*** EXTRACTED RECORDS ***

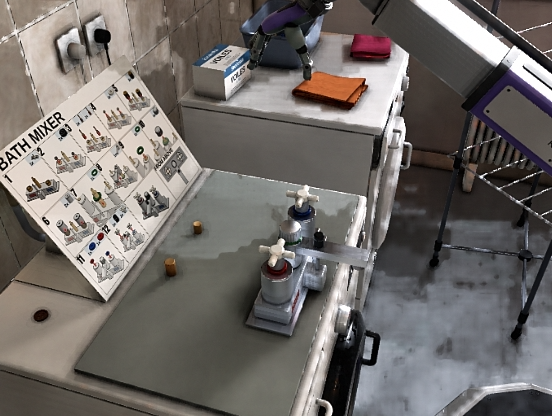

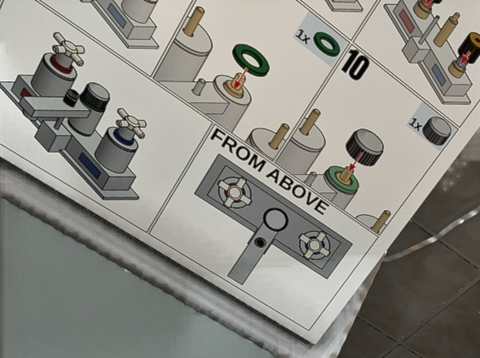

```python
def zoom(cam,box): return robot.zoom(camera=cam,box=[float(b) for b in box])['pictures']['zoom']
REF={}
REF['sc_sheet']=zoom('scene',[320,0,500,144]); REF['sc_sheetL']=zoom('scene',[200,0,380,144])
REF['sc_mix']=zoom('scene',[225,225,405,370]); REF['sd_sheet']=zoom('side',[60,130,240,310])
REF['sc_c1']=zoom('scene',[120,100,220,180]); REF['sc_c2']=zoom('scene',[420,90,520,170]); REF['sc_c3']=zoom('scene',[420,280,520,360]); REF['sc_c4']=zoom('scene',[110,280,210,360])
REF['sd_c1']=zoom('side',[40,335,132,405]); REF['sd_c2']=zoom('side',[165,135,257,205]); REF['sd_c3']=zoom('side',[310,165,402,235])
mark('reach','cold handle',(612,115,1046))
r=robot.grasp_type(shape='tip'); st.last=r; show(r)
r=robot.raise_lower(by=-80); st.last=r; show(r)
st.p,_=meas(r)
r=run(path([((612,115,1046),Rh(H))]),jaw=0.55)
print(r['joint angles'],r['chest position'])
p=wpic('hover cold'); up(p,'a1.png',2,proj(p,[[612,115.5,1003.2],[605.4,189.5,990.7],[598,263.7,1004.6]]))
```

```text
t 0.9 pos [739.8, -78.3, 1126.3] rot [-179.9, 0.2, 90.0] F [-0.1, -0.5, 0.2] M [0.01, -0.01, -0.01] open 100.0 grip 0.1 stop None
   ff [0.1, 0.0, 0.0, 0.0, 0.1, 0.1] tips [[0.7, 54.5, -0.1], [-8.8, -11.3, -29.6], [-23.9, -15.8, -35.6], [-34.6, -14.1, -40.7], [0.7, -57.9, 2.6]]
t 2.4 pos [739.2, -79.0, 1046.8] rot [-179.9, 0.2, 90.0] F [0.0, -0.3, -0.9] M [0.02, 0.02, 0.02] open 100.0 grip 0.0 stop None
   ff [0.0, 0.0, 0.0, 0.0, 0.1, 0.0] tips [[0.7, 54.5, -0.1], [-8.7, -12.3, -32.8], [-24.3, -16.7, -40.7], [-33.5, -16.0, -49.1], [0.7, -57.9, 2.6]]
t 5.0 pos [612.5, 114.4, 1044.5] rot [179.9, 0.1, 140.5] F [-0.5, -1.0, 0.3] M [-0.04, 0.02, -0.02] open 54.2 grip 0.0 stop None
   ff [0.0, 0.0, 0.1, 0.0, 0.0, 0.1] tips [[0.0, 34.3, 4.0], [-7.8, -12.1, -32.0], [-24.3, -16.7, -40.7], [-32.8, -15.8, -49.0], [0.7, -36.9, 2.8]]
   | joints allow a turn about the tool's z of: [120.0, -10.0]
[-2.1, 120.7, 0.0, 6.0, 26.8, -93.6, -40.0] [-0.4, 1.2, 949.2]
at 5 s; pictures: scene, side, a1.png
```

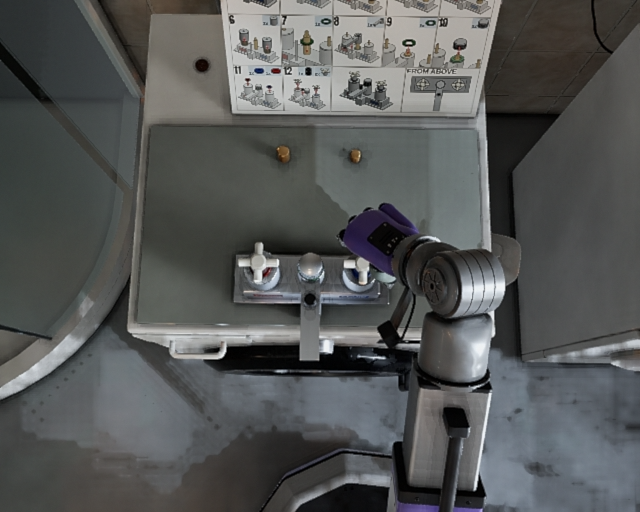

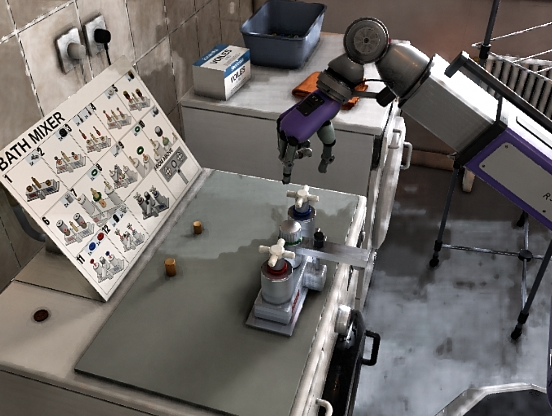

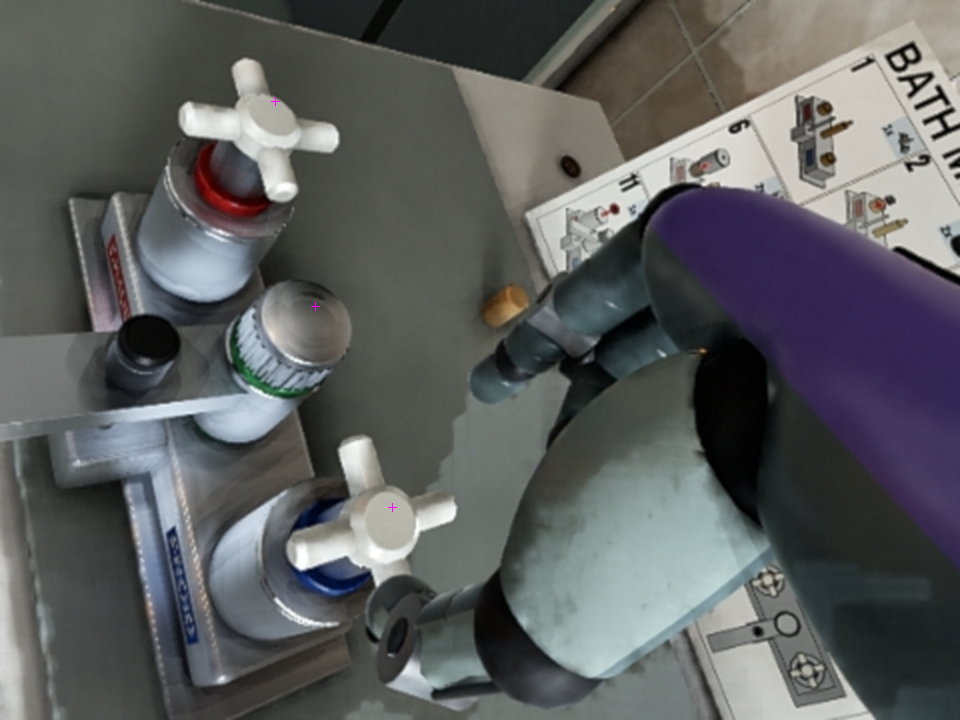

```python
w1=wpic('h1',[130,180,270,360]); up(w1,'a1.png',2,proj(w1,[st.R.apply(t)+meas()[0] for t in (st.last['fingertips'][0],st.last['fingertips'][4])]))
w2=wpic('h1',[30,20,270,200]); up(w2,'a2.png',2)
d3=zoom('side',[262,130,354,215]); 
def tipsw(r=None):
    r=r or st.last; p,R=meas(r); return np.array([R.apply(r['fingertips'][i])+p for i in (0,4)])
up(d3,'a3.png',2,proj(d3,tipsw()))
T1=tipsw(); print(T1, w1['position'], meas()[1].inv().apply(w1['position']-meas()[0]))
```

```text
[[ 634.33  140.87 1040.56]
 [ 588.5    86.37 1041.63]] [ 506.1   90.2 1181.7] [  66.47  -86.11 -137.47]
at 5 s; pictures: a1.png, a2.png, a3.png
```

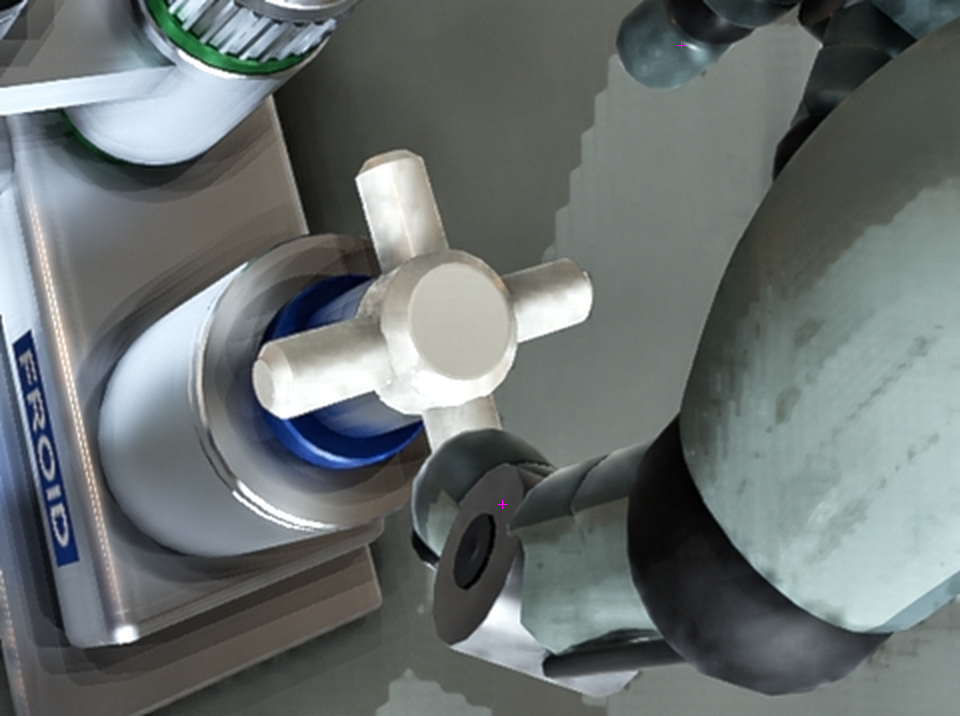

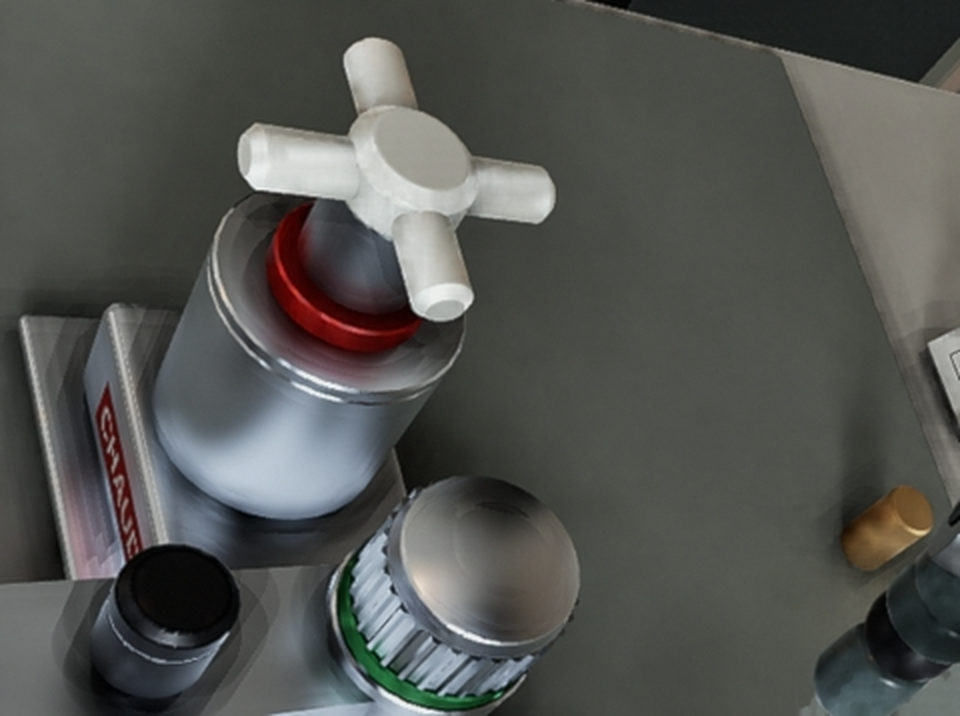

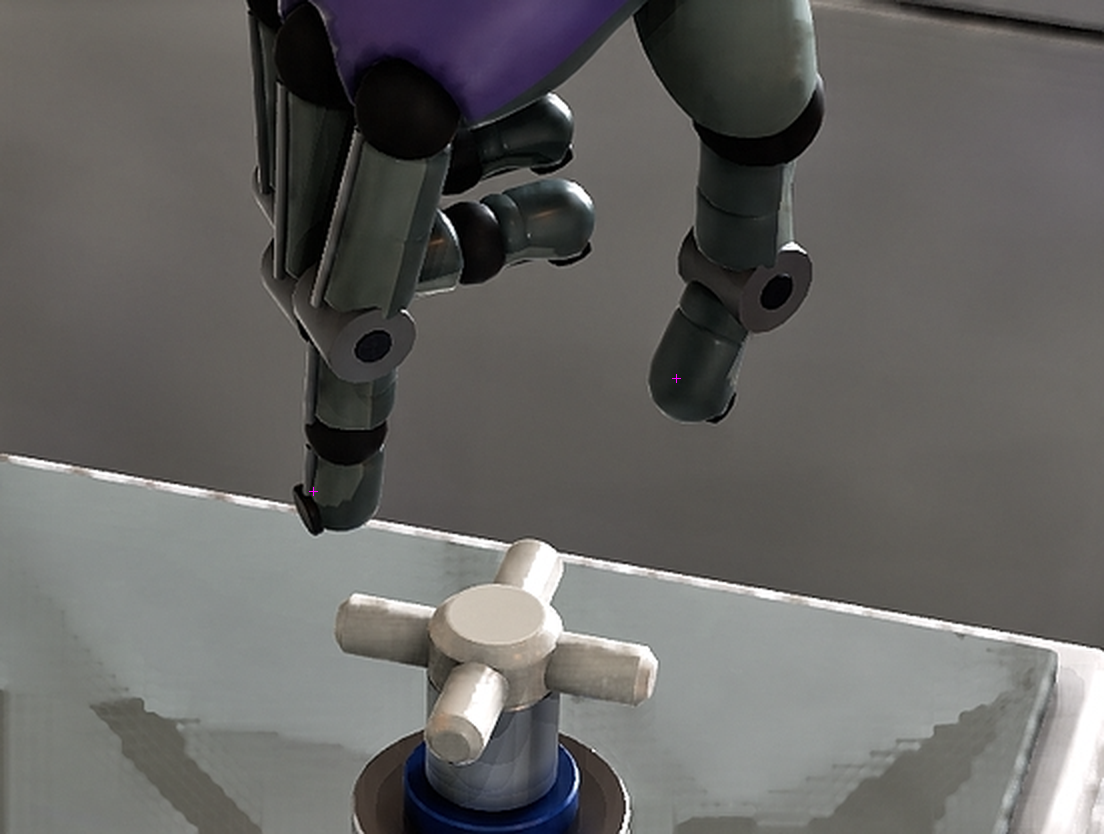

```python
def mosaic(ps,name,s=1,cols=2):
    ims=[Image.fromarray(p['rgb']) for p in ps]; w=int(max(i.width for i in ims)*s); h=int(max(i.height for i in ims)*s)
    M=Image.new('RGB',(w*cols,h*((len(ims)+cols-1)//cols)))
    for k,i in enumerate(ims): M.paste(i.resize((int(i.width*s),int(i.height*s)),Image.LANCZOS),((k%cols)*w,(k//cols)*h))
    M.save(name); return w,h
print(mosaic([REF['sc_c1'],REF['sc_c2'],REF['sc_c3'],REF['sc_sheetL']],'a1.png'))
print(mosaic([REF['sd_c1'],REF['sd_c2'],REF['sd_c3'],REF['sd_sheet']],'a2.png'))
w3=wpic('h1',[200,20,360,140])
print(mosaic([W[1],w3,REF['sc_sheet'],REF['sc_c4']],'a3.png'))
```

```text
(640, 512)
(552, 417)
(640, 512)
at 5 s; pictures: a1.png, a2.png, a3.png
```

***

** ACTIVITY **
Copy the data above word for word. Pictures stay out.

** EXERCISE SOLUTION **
```python
def zoom(cam,box): return robot.zoom(camera=cam,box=[float(b) for b in box])['pictures']['zoom']
REF={}
REF['sc_sheet']=zoom('scene',[320,0,500,144]); REF['sc_sheetL']=zoom('scene',[200,0,380,144])
REF['sc_mix']=zoom('scene',[225,225,405,370]); REF['sd_sheet']=zoom('side',[60,130,240,310])
REF['sc_c1']=zoom('scene',[120,100,220,180]); REF['sc_c2']=zoom('scene',[420,90,520,170]); REF['sc_c3']=zoom('scene',[420,280,520,360]); REF['sc_c4']=zoom('scene',[110,280,210,360])
REF['sd_c1']=zoom('side',[40,335,132,405]); REF['sd_c2']=zoom('side',[165,135,257,205]); REF['sd_c3']=zoom('side',[310,165,402,235])
mark('reach','cold handle',(612,115,1046))
r=robot.grasp_type(shape='tip'); st.last=r; show(r)
r=robot.raise_lower(by=-80); st.last=r; show(r)
st.p,_=meas(r)
r=run(path([((612,115,1046),Rh(H))]),jaw=0.55)
print(r['joint angles'],r['chest position'])
p=wpic('hover cold'); up(p,'a1.png',2,proj(p,[[612,115.5,1003.2],[605.4,189.5,990.7],[598,263.7,1004.6]]))
```

```text
t 0.9 pos [739.8, -78.3, 1126.3] rot [-179.9, 0.2, 90.0] F [-0.1, -0.5, 0.2] M [0.01, -0.01, -0.01] open 100.0 grip 0.1 stop None
   ff [0.1, 0.0, 0.0, 0.0, 0.1, 0.1] tips [[0.7, 54.5, -0.1], [-8.8, -11.3, -29.6], [-23.9, -15.8, -35.6], [-34.6, -14.1, -40.7], [0.7, -57.9, 2.6]]
t 2.4 pos [739.2, -79.0, 1046.8] rot [-179.9, 0.2, 90.0] F [0.0, -0.3, -0.9] M [0.02, 0.02, 0.02] open 100.0 grip 0.0 stop None
   ff [0.0, 0.0, 0.0, 0.0, 0.1, 0.0] tips [[0.7, 54.5, -0.1], [-8.7, -12.3, -32.8], [-24.3, -16.7, -40.7], [-33.5, -16.0, -49.1], [0.7, -57.9, 2.6]]
t 5.0 pos [612.5, 114.4, 1044.5] rot [179.9, 0.1, 140.5] F [-0.5, -1.0, 0.3] M [-0.04, 0.02, -0.02] open 54.2 grip 0.0 stop None
   ff [0.0, 0.0, 0.1, 0.0, 0.0, 0.1] tips [[0.0, 34.3, 4.0], [-7.8, -12.1, -32.0], [-24.3, -16.7, -40.7], [-32.8, -15.8, -49.0], [0.7, -36.9, 2.8]]
   | joints allow a turn about the tool's z of: [120.0, -10.0]
[-2.1, 120.7, 0.0, 6.0, 26.8, -93.6, -40.0] [-0.4, 1.2, 949.2]
at 5 s; pictures: scene, side, a1.png
```




```python
w1=wpic('h1',[130,180,270,360]); up(w1,'a1.png',2,proj(w1,[st.R.apply(t)+meas()[0] for t in (st.last['fingertips'][0],st.last['fingertips'][4])]))
w2=wpic('h1',[30,20,270,200]); up(w2,'a2.png',2)
d3=zoom('side',[262,130,354,215]); 
def tipsw(r=None):
    r=r or st.last; p,R=meas(r); return np.array([R.apply(r['fingertips'][i])+p for i in (0,4)])
up(d3,'a3.png',2,proj(d3,tipsw()))
T1=tipsw(); print(T1, w1['position'], meas()[1].inv().apply(w1['position']-meas()[0]))
```

```text
[[ 634.33  140.87 1040.56]
 [ 588.5    86.37 1041.63]] [ 506.1   90.2 1181.7] [  66.47  -86.11 -137.47]
at 5 s; pictures: a1.png, a2.png, a3.png
```




```python
def mosaic(ps,name,s=1,cols=2):
    ims=[Image.fromarray(p['rgb']) for p in ps]; w=int(max(i.width for i in ims)*s); h=int(max(i.height for i in ims)*s)
    M=Image.new('RGB',(w*cols,h*((len(ims)+cols-1)//cols)))
    for k,i in enumerate(ims): M.paste(i.resize((int(i.width*s),int(i.height*s)),Image.LANCZOS),((k%cols)*w,(k//cols)*h))
    M.save(name); return w,h
print(mosaic([REF['sc_c1'],REF['sc_c2'],REF['sc_c3'],REF['sc_sheetL']],'a1.png'))
print(mosaic([REF['sd_c1'],REF['sd_c2'],REF['sd_c3'],REF['sd_sheet']],'a2.png'))
w3=wpic('h1',[200,20,360,140])
print(mosaic([W[1],w3,REF['sc_sheet'],REF['sc_c4']],'a3.png'))
```

```text
(640, 512)
(552, 417)
(640, 512)
at 5 s; pictures: a1.png, a2.png, a3.png
```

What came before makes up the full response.